Jestem przede wszystkim malarzem. Wszystko inne jest dodatkiem. Rzecz jasna, człowiek musi o czymś myśleć, a malarstwo jest tak tajemniczym zjawiskiem, że trzeba przy okazji być trochę myślicielem.
– Jerzy Nowosielski (Mówi Jerzy Nowosielski: Jestem grzesznikiem, ale się tym nie chwalę. Z Jerzym Nowosielskim rozmawia Kazimierz Targosz, „Przekrój” 11/1998)
Ja nigdy w życiu nie powiedziałem sobie, że mi czegoś nie wolno… Przynajmniej w sztuce wolno mi wszystko.
– Jerzy Nowosielski (Sztuka nie boi się propagandy. Z Jerzym Nowosielskim rozmawia Krystyna Czerni, „Res Publica” 9/1988)
Oferowany „Okręt na morzu” z 1947 roku wiąże się z najwcześniejszym okresem twórczości Jerzego Nowosielskiego. Artysta wszedł wówczas w kontakt z Grupą Młodych Plastyków (późniejszą II Grupą Krakowską). W 1945 roku na inauguracyjnej wystawie w Związku Literatów w Krakowie, w której wziął udział obok m.in. Tadeusza Brzozowskiego, Andrzeja Cybulskiego, Janiny Kraupe czy Mieczysława Porębskiego, współzałożyciel grupy Tadeusz Kantor tak scharakteryzował młodych, aspirujących artystów: „(…) jestem przekonany o jednym, że nie rozłączą się – że będą tworzyli zbiorowo – kolektywnie – w przekonaniu, że tylko taka praca może dać realne wyniki organizowania myśli artystycznej i życia – że będą zahaczać swoją twórczością o teatr, literaturę – że ponad czystą konstrukcją obrazu budowanego u podstaw rygorystyczną abstrakcją i narastającą nadbudową indywidualnej wizji klimatu – własnej temperatury – ponad elementami formy – ale i tylko przez nią ujmą przedmiot dzisiejszej rzeczywistości” (Jerzy Nowosielski, wyd. Galeria Starmach, Fundacja Nowosielskich, 2003, s. 552).

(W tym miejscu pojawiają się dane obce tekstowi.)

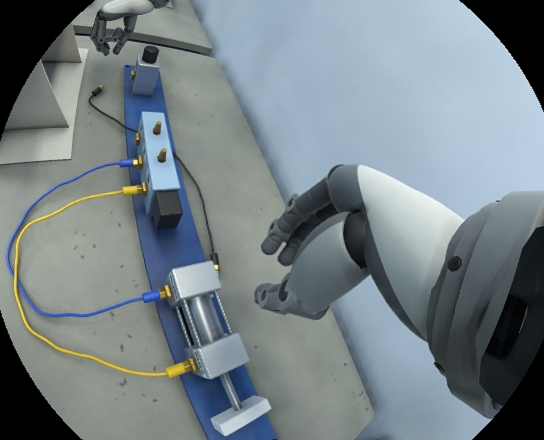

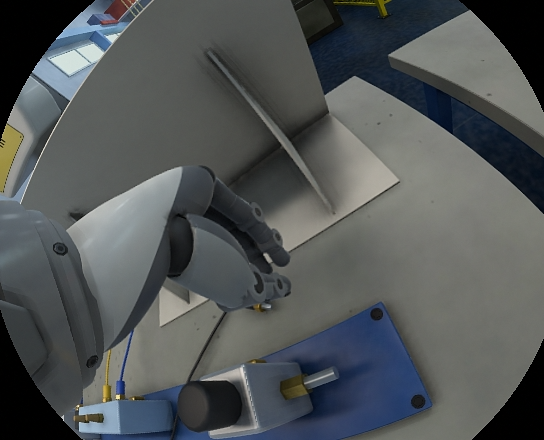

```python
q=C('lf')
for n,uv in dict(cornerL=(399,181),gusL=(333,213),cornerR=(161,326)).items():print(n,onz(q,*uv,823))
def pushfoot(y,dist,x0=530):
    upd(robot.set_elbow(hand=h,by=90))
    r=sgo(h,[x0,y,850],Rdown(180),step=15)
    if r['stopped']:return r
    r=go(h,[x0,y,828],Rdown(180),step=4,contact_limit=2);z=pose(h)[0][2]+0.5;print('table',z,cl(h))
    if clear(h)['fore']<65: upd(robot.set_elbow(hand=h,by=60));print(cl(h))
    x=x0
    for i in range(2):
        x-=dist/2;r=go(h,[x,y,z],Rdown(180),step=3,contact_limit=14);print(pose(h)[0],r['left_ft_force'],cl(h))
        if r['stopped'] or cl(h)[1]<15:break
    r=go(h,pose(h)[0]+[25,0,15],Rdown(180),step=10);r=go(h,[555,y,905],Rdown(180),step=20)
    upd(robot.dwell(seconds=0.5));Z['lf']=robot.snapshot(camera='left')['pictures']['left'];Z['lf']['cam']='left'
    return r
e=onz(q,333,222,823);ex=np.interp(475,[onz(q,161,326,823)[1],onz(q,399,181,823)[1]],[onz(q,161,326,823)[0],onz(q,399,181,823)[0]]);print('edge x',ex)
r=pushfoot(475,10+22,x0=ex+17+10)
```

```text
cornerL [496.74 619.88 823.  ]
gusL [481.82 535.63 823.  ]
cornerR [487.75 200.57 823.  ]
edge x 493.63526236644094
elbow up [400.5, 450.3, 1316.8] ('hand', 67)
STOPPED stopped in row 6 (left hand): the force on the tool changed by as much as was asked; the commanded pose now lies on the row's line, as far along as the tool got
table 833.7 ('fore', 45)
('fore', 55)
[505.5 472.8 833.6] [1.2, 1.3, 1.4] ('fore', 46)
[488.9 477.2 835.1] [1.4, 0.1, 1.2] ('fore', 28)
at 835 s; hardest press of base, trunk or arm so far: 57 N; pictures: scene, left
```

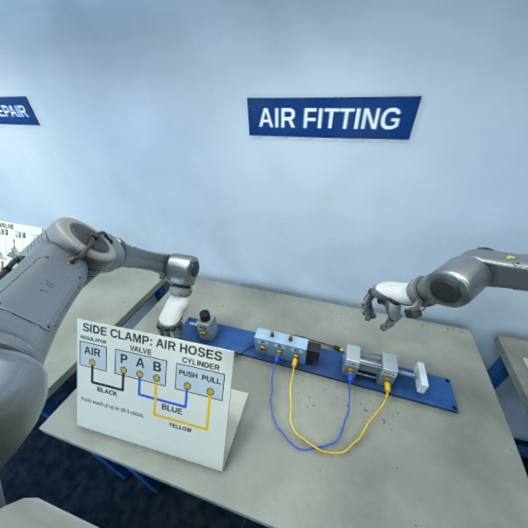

Wczesne prace Jerzego Nowosielskiego zostały entuzjastycznie przyjęte przez krytykę. Pośród innych twórców swojego pokolenia, artysta „wyróżniał się wybitną oryginalnością” (Gutowski M., Obrazy Nowosielskiego, „Dziennik Polski” 1956, nr 90). Podkreślano jego umiejętność w operowaniu barwną plamą i sprowadzaniu jej do płaszczyzny obrazu. Nowosielski skupiał się na zagadnieniu formy, pozostając z dala od kubizmu i abstrakcjonizmu. W jego pracach kolor nie jest rozproszony, a ujęty w swej istocie, co przy swoistej monumentalności i lapidarności kompozycji przywołuje wspomnienie quattrocenta.
Prezentowana praca przywołująca na myśl słynny polski transatlantyk „MS Batory”, mimo oszczędnej formy, jest pełna wyrazu. Majestatyczny statek tnie taflę wody, tworząc na grzbietach fal białą pianę. Spokojna, otwarta kompozycja ukazuje ciągnący się po horyzont bezmiar niebieskiego żywiołu. Oferowany obraz jest świadectwem rodzącej się w połowie lat 40. konsekwentnej i spójnej drogi artystycznej Nowosielskiego. Jego pojawienie się na rynku antykwarycznym jest ważnym wydarzeniem dla miłośników twórczości tego nieprzeciętnego artysty.